Twice Born flips between present and past—-a device that soon gets tiresome, since almost nothing of interest happens in the present, in which a middle-aged Italian woman named Gemma (Penélope Cruz) visits Sarajevo with her teenage son, Pietro (director Sergio Castellitto’s son, Pietro Castellitto). The two are the guests of Gojcon (Adnan Haskovic), an old friend of Gemma’s who radiates the smug self-regard of an aging hipster.

The reason Gojcon invited mother and son to his city is gradually revealed through multiple flashbacks, starting with Gemma’s love affair with Diego (Emile Hirsch), an American photographer she met in Bosnia just before the Bosnian War of the ‘90s. Their story ends soon after she flees embattled Sarajevo with the newborn Pietro, an infant given to the infertile Gemma by Aska (Saadet Aksoy), a flame-haired musician who is part of Gojcon’s multi-culti tribe of urban artists.
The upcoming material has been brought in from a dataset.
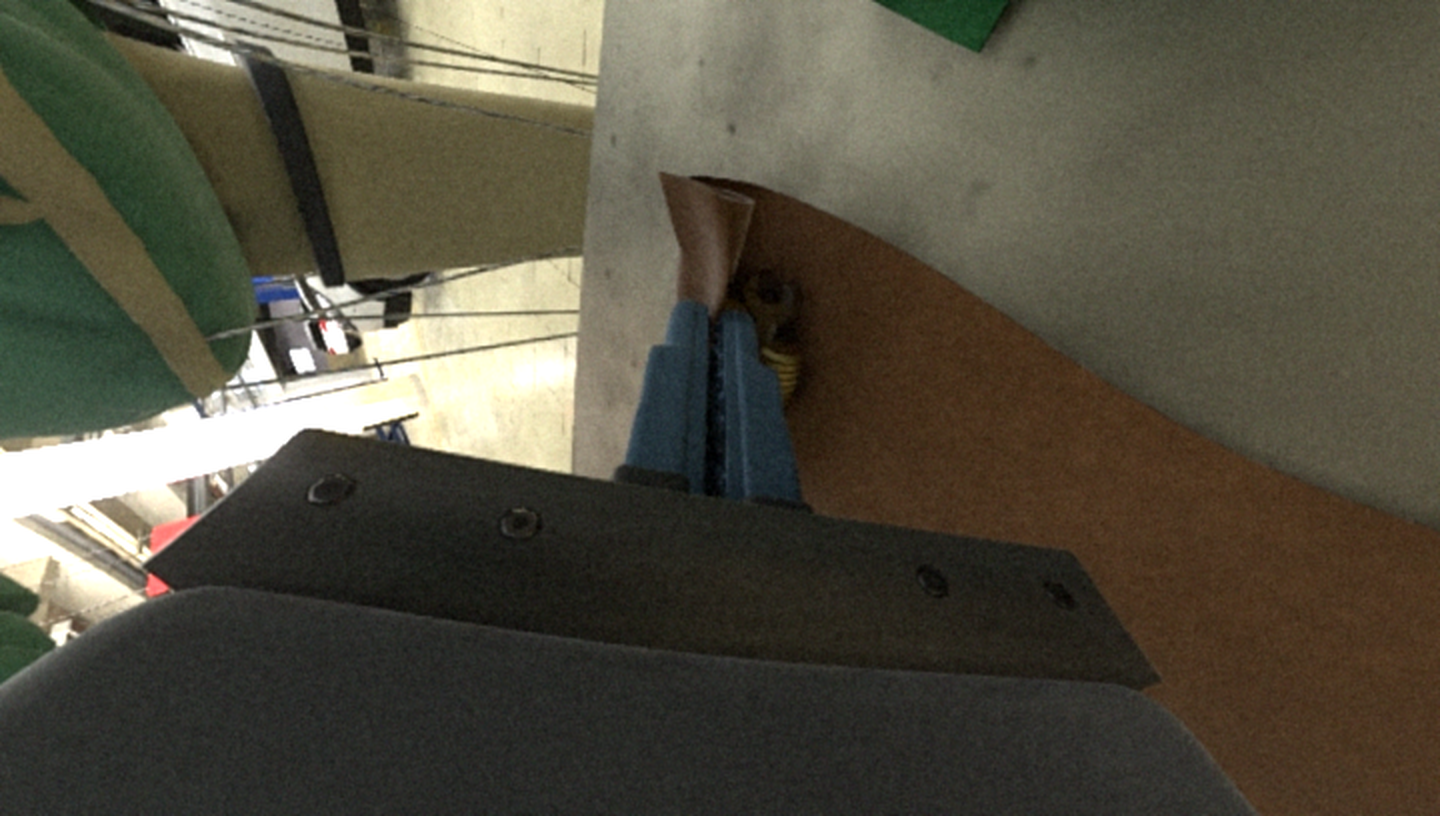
Cruz and Hirsch make us feel the lovers’ pain, as infertility and war create a chasm between them, and Aksoy is affecting as the fiery Aska, the glitter fading from her emerald eyes as she becomes a casualty of the war. But director Castellitto can’t usually get far enough out of the way to let his actors pluck at our heartstrings. Instead, he deadens the senses with an onslaught of self-satisfied sentimentality. “What does truth taste like?” the psychologist (Jane Birkin) who is evaluating Gemma and Diego as potential adoptive parents asks Gemma eagerly, grasping greedily at our attention after Cruz’s sensitive delivery of a particularly painful admission. The psychologist is the most egregious in a parade of annoying minor characters, her faux-poetic questions and painfully sensitive facial expressions obviously meant to register as sympathetic though they come off as almost comically sanctimonious.
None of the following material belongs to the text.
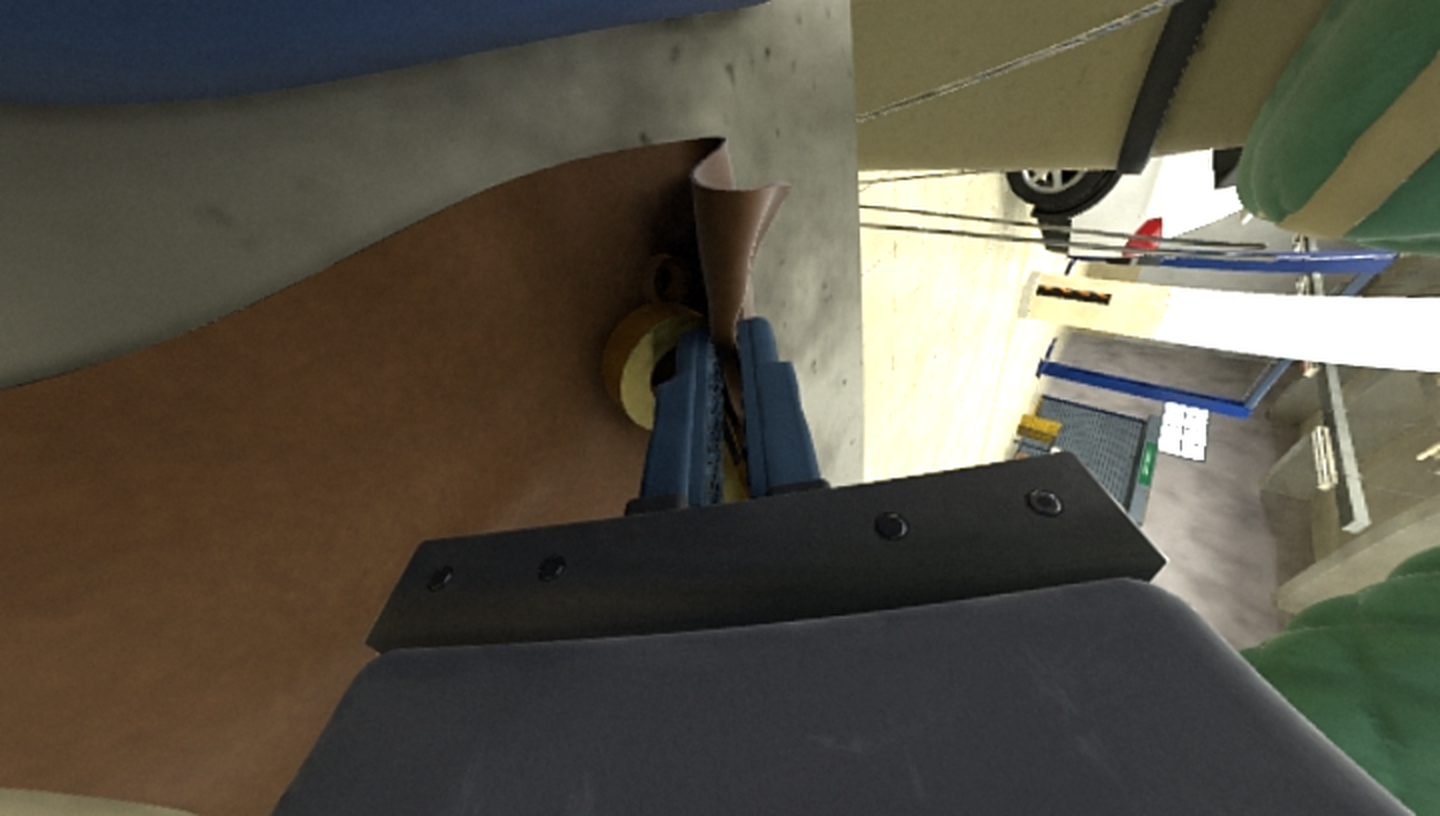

The emotional impact of Gemma’s family history is dulled too by the murky blandness of the present-day scenes. Does Gemma love her husband (played by the elder Castellitto), or was he just the first life raft to bob into sight when she needed one? And what are we to make of Pietro, whose one histrionic fit of rage is a baffling contrast to his pacific passivity in every other scene? Perhaps because he just isn’t a very good actor, the boy comes off mainly as a collection of pleasingly assembled geometric elements, his round blue eyes and pyramidal nose dominating his triangular face.

In the end, I wasn’t sure who I felt for more, Cruz or the character she was playing. One thing’s for sure: They both deserve better fates than what happens to them in this movie.